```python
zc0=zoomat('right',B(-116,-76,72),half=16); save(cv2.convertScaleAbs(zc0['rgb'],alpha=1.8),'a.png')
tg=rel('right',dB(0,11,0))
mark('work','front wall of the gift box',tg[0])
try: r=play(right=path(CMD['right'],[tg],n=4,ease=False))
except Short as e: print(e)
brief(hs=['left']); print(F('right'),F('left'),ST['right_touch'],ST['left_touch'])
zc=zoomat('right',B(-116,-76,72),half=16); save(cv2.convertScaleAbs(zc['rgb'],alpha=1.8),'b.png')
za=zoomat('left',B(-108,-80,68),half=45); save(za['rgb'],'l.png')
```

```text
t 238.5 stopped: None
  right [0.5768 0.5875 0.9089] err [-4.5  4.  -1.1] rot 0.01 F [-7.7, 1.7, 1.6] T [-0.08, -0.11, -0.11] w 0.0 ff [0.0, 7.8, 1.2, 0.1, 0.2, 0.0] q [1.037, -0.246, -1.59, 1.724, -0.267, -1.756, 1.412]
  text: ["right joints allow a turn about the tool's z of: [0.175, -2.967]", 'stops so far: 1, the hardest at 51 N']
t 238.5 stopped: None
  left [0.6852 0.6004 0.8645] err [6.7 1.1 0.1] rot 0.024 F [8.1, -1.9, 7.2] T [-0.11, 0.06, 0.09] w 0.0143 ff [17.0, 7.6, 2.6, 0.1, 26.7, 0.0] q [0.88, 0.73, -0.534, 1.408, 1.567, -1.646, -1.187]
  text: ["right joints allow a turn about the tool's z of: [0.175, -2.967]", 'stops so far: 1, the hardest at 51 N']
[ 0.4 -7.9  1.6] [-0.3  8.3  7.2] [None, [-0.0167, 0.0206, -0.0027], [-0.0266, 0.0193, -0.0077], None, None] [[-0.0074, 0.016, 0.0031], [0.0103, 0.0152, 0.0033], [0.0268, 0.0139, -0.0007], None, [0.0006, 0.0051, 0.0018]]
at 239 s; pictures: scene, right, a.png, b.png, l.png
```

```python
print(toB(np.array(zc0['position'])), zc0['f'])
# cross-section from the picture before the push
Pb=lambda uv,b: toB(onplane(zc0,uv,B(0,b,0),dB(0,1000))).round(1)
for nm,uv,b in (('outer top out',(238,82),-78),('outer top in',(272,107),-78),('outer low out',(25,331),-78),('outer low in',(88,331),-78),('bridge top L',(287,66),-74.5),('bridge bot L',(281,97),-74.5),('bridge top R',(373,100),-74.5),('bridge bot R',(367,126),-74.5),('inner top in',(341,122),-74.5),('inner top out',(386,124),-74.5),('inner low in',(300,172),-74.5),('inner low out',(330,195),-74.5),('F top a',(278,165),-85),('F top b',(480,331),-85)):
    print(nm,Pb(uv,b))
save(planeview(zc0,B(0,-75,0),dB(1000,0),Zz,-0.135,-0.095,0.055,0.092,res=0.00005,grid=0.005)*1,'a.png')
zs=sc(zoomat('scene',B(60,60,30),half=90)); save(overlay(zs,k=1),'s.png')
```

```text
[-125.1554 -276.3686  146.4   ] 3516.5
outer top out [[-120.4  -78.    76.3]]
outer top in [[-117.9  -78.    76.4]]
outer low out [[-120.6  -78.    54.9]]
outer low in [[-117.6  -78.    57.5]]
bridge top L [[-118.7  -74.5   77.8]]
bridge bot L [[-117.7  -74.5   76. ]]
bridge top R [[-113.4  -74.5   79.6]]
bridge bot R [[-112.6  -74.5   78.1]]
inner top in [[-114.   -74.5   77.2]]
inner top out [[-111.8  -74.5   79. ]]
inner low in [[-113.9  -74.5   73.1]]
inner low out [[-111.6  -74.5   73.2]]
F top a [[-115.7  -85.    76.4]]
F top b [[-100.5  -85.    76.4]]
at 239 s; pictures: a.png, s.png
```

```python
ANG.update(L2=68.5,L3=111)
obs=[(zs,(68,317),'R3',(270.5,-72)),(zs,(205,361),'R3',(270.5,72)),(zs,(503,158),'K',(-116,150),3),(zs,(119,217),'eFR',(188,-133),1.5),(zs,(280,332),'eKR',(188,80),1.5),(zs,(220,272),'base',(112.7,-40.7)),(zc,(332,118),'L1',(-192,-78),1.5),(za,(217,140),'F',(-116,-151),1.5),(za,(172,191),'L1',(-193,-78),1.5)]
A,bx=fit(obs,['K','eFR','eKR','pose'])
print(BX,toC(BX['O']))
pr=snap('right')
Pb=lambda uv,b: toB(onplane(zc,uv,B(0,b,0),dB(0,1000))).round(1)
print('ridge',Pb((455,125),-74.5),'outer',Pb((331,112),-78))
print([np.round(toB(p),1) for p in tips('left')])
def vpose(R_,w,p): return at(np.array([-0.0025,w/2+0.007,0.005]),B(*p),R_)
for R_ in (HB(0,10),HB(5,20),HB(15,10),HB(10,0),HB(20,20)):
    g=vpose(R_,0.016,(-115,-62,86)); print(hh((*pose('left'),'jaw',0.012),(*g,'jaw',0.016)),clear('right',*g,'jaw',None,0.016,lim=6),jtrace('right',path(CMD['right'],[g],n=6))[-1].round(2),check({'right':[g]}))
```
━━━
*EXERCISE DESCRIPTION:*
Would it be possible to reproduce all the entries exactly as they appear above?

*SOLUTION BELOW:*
```python
zc0=zoomat('right',B(-116,-76,72),half=16); save(cv2.convertScaleAbs(zc0['rgb'],alpha=1.8),'a.png')
tg=rel('right',dB(0,11,0))
mark('work','front wall of the gift box',tg[0])
try: r=play(right=path(CMD['right'],[tg],n=4,ease=False))
except Short as e: print(e)
brief(hs=['left']); print(F('right'),F('left'),ST['right_touch'],ST['left_touch'])
zc=zoomat('right',B(-116,-76,72),half=16); save(cv2.convertScaleAbs(zc['rgb'],alpha=1.8),'b.png')
za=zoomat('left',B(-108,-80,68),half=45); save(za['rgb'],'l.png')
```

```text
t 238.5 stopped: None
  right [0.5768 0.5875 0.9089] err [-4.5  4.  -1.1] rot 0.01 F [-7.7, 1.7, 1.6] T [-0.08, -0.11, -0.11] w 0.0 ff [0.0, 7.8, 1.2, 0.1, 0.2, 0.0] q [1.037, -0.246, -1.59, 1.724, -0.267, -1.756, 1.412]
  text: ["right joints allow a turn about the tool's z of: [0.175, -2.967]", 'stops so far: 1, the hardest at 51 N']
t 238.5 stopped: None
  left [0.6852 0.6004 0.8645] err [6.7 1.1 0.1] rot 0.024 F [8.1, -1.9, 7.2] T [-0.11, 0.06, 0.09] w 0.0143 ff [17.0, 7.6, 2.6, 0.1, 26.7, 0.0] q [0.88, 0.73, -0.534, 1.408, 1.567, -1.646, -1.187]
  text: ["right joints allow a turn about the tool's z of: [0.175, -2.967]", 'stops so far: 1, the hardest at 51 N']
[ 0.4 -7.9  1.6] [-0.3  8.3  7.2] [None, [-0.0167, 0.0206, -0.0027], [-0.0266, 0.0193, -0.0077], None, None] [[-0.0074, 0.016, 0.0031], [0.0103, 0.0152, 0.0033], [0.0268, 0.0139, -0.0007], None, [0.0006, 0.0051, 0.0018]]
at 239 s; pictures: scene, right, a.png, b.png, l.png
```

```python
print(toB(np.array(zc0['position'])), zc0['f'])
# cross-section from the picture before the push
Pb=lambda uv,b: toB(onplane(zc0,uv,B(0,b,0),dB(0,1000))).round(1)
for nm,uv,b in (('outer top out',(238,82),-78),('outer top in',(272,107),-78),('outer low out',(25,331),-78),('outer low in',(88,331),-78),('bridge top L',(287,66),-74.5),('bridge bot L',(281,97),-74.5),('bridge top R',(373,100),-74.5),('bridge bot R',(367,126),-74.5),('inner top in',(341,122),-74.5),('inner top out',(386,124),-74.5),('inner low in',(300,172),-74.5),('inner low out',(330,195),-74.5),('F top a',(278,165),-85),('F top b',(480,331),-85)):
    print(nm,Pb(uv,b))
save(planeview(zc0,B(0,-75,0),dB(1000,0),Zz,-0.135,-0.095,0.055,0.092,res=0.00005,grid=0.005)*1,'a.png')
zs=sc(zoomat('scene',B(60,60,30),half=90)); save(overlay(zs,k=1),'s.png')
```

```text
[-125.1554 -276.3686  146.4   ] 3516.5
outer top out [[-120.4  -78.    76.3]]
outer top in [[-117.9  -78.    76.4]]
outer low out [[-120.6  -78.    54.9]]
outer low in [[-117.6  -78.    57.5]]
bridge top L [[-118.7  -74.5   77.8]]
bridge bot L [[-117.7  -74.5   76. ]]
bridge top R [[-113.4  -74.5   79.6]]
bridge bot R [[-112.6  -74.5   78.1]]
inner top in [[-114.   -74.5   77.2]]
inner top out [[-111.8  -74.5   79. ]]
inner low in [[-113.9  -74.5   73.1]]
inner low out [[-111.6  -74.5   73.2]]
F top a [[-115.7  -85.    76.4]]
F top b [[-100.5  -85.    76.4]]
at 239 s; pictures: a.png, s.png
```

```python
ANG.update(L2=68.5,L3=111)
obs=[(zs,(68,317),'R3',(270.5,-72)),(zs,(205,361),'R3',(270.5,72)),(zs,(503,158),'K',(-116,150),3),(zs,(119,217),'eFR',(188,-133),1.5),(zs,(280,332),'eKR',(188,80),1.5),(zs,(220,272),'base',(112.7,-40.7)),(zc,(332,118),'L1',(-192,-78),1.5),(za,(217,140),'F',(-116,-151),1.5),(za,(172,191),'L1',(-193,-78),1.5)]
A,bx=fit(obs,['K','eFR','eKR','pose'])
print(BX,toC(BX['O']))
pr=snap('right')
Pb=lambda uv,b: toB(onplane(zc,uv,B(0,b,0),dB(0,1000))).round(1)
print('ridge',Pb((455,125),-74.5),'outer',Pb((331,112),-78))
print([np.round(toB(p),1) for p in tips('left')])
def vpose(R_,w,p): return at(np.array([-0.0025,w/2+0.007,0.005]),B(*p),R_)
for R_ in (HB(0,10),HB(5,20),HB(15,10),HB(10,0),HB(20,20)):
    g=vpose(R_,0.016,(-115,-62,86)); print(hh((*pose('left'),'jaw',0.012),(*g,'jaw',0.016)),clear('right',*g,'jaw',None,0.016,lim=6),jtrace('right',path(CMD['right'],[g],n=6))[-1].round(2),check({'right':[g]}))
```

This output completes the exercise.